SLAP, or Data Speculation Attacks via Load Address Prediction, functions by exploiting Apple Silicon’s Load Address Predictor, which guesses the next memory address the CPU will use. By exploiting this functionality and forcing it to guess wrong, information like emails and browsing history can effectively be stolen. This impacts Apple CPUs, starting with Apple M2 and A15.

Meanwhile, FLOP, or False Load Output Predictions, exploits Apple Silicon’s Load Value Predictor, which guesses data values to be returned by the memory on the next CPU cycle. If this is exploited and forced to guess wrong, memory safety can be bypassed entirely to leak things like credit card information and location history.

In a statement made to Bleeping Computer, Apple said: “We want to thank the researchers for their collaboration as this proof of concept advances our understanding of these types of threats, (but) based on our analysis, we do not believe this issue poses an immediate risk to our users.”
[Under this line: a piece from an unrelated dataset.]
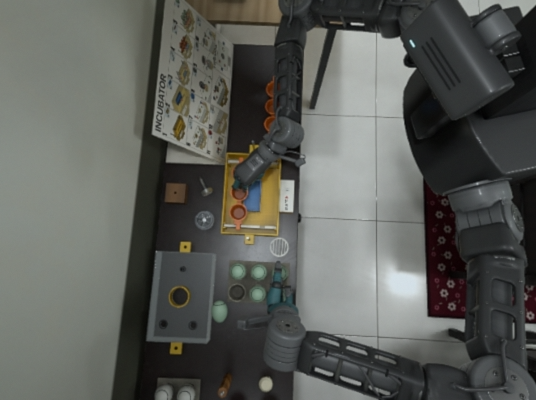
The researchers do note that attacks actually using these exploits have yet to be spotted in the wild after initially discovering and reporting them to Apple in March (SLAP) and September (FLOP) in 2024, but also that users hoping to avoid them entirely can still disable JavaScript in Safari (tested browser) on their Apple devices until further notice. Doing this will introduce lots of site compatibility issues, though, so hopefully Apple actually patches this sooner rather than later.